CGS                                22,410                     CGS                                  22,770	    
Purchase Returns             6,000                     Purchase Returns               5,940	
Inventory(ending)            48,000                     Inventory (ending)             47,520
Purchase Discounts             590                            Inventory (beginning)             11,880
      Inventory (beginning)         12,000                   Purchases                              64,350   	
      Purchases                          65,000                            
     

Adjust:
Move purchases, purchase returns and purchase discounts to CGS
Remove beginning Inventory and add ending inventory (or record a debit to inventory for 35,640 for the change)
Plug to CGS to balance the journal entry

Practice Problem 5 – Record Inventory Transactions using the Perpetual Method:

A company purchased inventory for a cost of $65,000 on June 1. The company returned goods with a cost of $6,000 on June 12. On June 14, goods with a cost of $21,000 were sold to the customer for $42,000. Inventory actually counted at the end of June totaled $48,000. The company paid for the inventory purchased on June 8th.

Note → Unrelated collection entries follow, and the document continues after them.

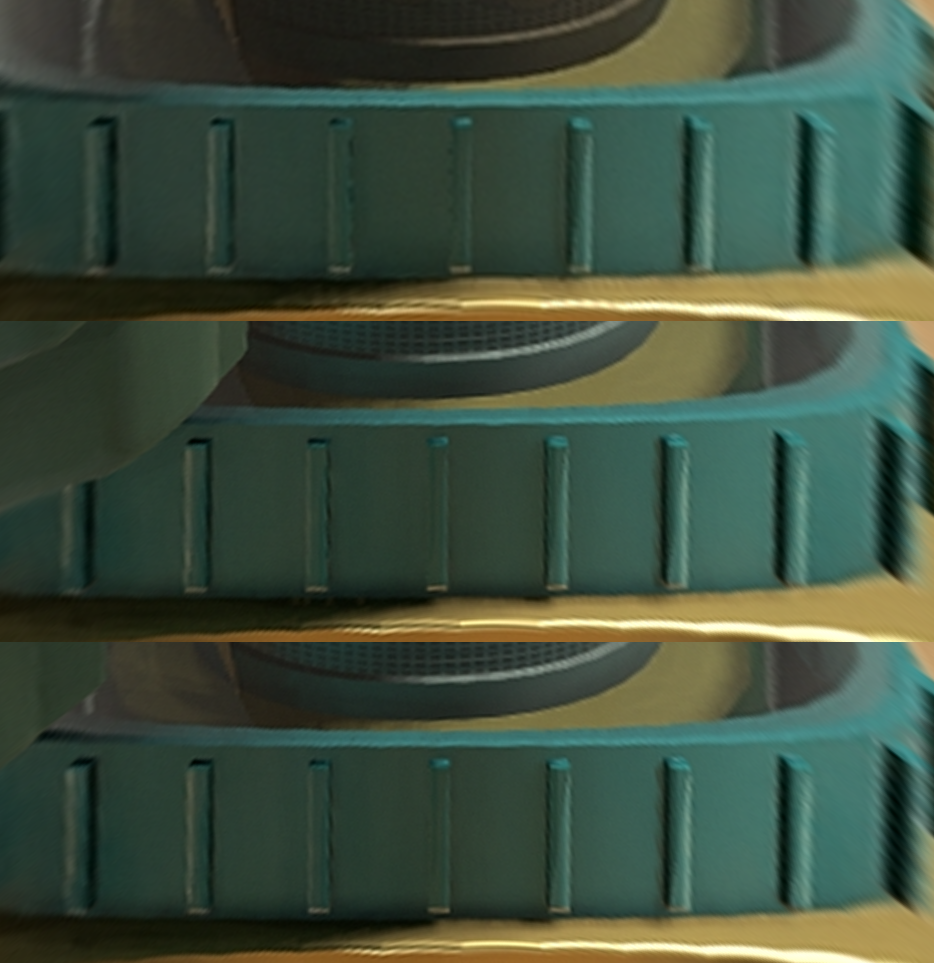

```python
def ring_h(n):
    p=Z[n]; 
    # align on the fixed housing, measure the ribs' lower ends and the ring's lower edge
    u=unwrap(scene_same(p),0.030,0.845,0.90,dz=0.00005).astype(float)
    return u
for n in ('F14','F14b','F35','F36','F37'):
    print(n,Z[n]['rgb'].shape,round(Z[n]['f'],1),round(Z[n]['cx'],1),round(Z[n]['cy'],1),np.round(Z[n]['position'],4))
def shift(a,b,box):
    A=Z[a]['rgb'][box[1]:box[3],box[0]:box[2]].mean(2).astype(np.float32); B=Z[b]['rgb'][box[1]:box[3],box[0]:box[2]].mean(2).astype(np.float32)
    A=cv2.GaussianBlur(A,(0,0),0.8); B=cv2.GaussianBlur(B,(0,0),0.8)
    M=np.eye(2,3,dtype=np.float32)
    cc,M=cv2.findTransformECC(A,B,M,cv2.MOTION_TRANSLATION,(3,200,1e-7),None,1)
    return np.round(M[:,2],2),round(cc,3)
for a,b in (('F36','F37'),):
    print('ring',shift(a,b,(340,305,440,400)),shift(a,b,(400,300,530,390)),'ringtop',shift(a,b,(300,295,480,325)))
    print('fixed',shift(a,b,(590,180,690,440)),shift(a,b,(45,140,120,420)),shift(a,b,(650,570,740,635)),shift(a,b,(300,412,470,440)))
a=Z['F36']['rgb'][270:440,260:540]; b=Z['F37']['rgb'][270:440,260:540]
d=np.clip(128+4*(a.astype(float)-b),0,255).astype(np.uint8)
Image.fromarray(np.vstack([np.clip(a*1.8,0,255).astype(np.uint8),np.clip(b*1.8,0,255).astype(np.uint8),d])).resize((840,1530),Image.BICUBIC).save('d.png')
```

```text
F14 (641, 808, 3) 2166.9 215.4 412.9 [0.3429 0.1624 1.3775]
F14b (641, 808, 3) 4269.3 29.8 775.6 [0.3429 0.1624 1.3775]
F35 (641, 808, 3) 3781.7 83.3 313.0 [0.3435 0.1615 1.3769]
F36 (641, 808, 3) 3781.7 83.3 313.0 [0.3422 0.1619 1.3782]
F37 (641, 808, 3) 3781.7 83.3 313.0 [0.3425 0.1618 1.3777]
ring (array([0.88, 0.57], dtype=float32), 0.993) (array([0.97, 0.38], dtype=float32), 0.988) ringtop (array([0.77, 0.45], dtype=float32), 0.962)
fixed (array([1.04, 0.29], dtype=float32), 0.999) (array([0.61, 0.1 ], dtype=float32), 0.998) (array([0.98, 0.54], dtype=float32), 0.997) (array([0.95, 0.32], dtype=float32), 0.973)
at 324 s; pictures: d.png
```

Purchases had terms of 1/10, n 30. Beginning inventory is $12,000. All amounts in the problem are stated gross.

Make the appropriate journal entries for the transactions related to inventory using
1) the gross method
2) the net method

Answer
 1st: Compute the net amount of inventory and payment transactions.

Purchase $65,000 – 1% discount of $650 = $64,350 net
Return $6,000 – 1% discount of $60 = $5,940 net
Inventory Sold $21,000 – 1% discount of $210 = $20,790 net
Beginning Inventory $12,000 – 1% discount of $120 = $11,880 net
Ending Inventory $48,000 – 1% discount of $480 = $47,520 net
Payment $65,000 – $6,000 = $59,000 – 1% of $590 = $58,410 net

     1)   Gross Method:					   2)  Net Method:

Inventory	    65,000	              Purchase	      Inventory		64,350
      A/P 		     65,000				      A/P 			 64,350


Cash		6,000		       Return	     Cash		         5,940
      Inventory		   6,000				           Inventory		5,940


A/R		           42,000		          Sale	      A/R		         42,000
      Sales		              42,000				   Sales		          42,000

Cost of Goods Sold    21,000			               CGS		          20,790
      Inventory                   21,000 				      Inventory	          20,790


				Paid before 10 days, take the discount

Accounts Pay   59,000		    Payment	      Accounts Pay      58,410
      Cash		             58,410					     Cash		   58,410
      Purchase Dsct.            590    

                            Adjusting Entry

  Cost of Goods Sold   2,000			Cost of Goods Sold    1,980
	  Inventory		    2,000			  Inventory	          1,980

     

The difference in Cost of Goods Sold for the two methods is equal to the payment
discount. The discount amount is in inventory and will not be part of cost of goods sold until the inventory is sold.